Insufficient Nursing Staff Resulting in Delayed Resident Care
Penalty
Summary
The facility failed to provide sufficient nursing staff to meet the needs of all residents, as evidenced by multiple reports from residents and staff, as well as a review of staffing schedules. Two cognitively intact residents with significant care needs, including assistance with toileting due to weakness, unsteadiness, and a history of falls, reported frequent delays in staff response to call lights, resulting in incontinent episodes while waiting for assistance. Both residents' care plans required staff support for toileting, with one requiring assistance every two hours or sooner upon request. Staff interviews corroborated these concerns, with CNAs and other personnel stating that there were not always enough staff to meet residents' needs in a timely manner. It was reported that call lights were not answered promptly and that non-certified staff, such as housekeepers, were sometimes assigned to monitor residents on the Alzheimer's unit due to staffing shortages.

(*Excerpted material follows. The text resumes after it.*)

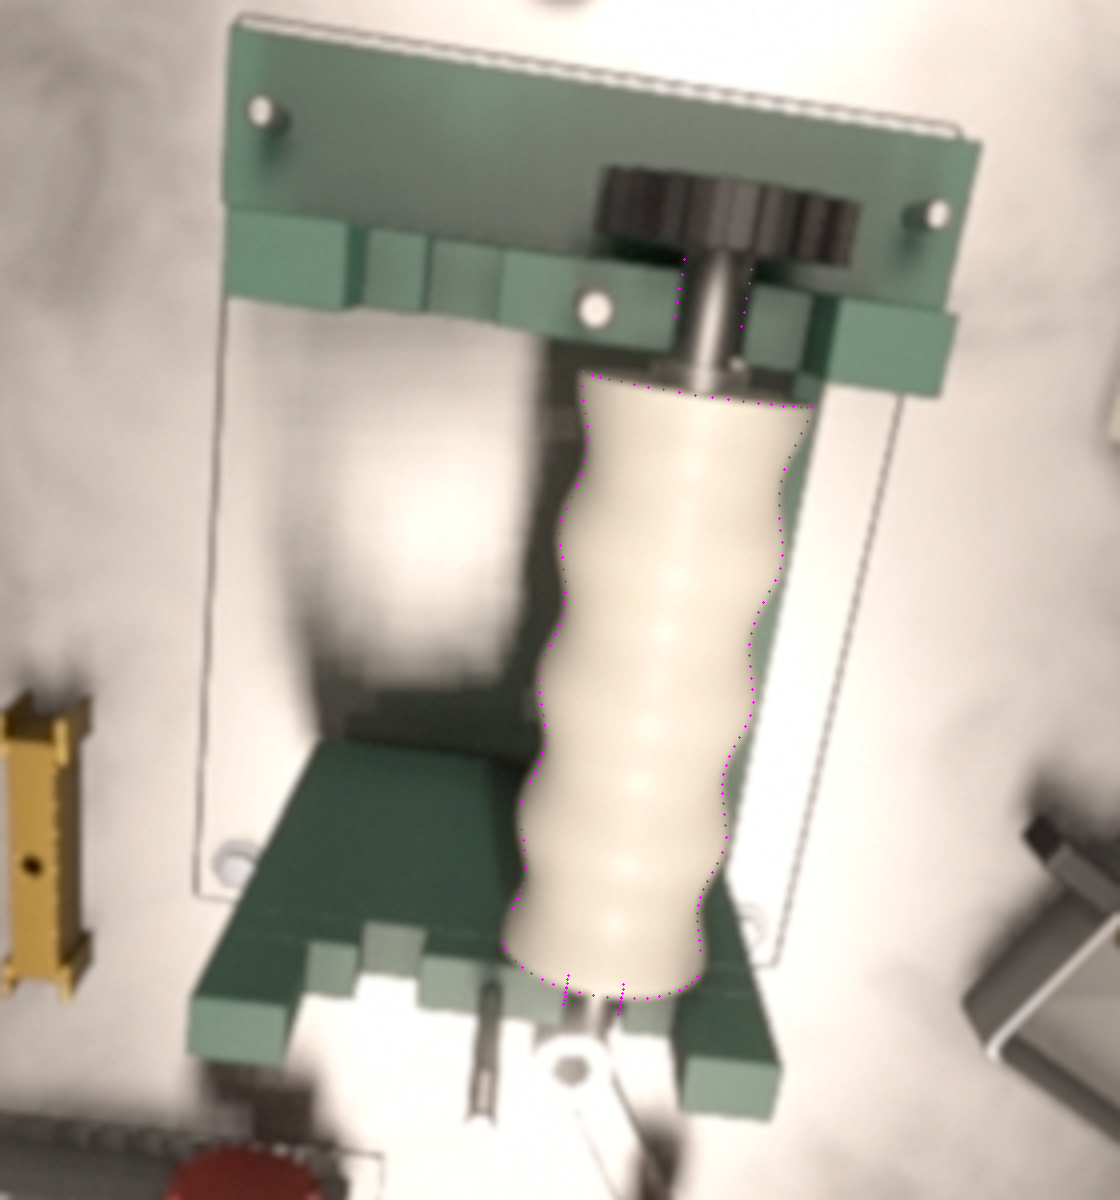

These non-certified staff members indicated they were not trained to provide care or handle resident behaviors and only performed basic monitoring while completing their regular duties. A review of staffing schedules and facility assessment tools revealed discrepancies between scheduled and actual staffing levels, with documented instances of only one or two CNAs present during certain shifts, despite the facility's own assessment indicating a need for more staff. The Director of Nursing and the Administrator both acknowledged that the number of CNAs on duty was insufficient to provide timely care, particularly on nights and weekends, and that staffing records were not always accurate.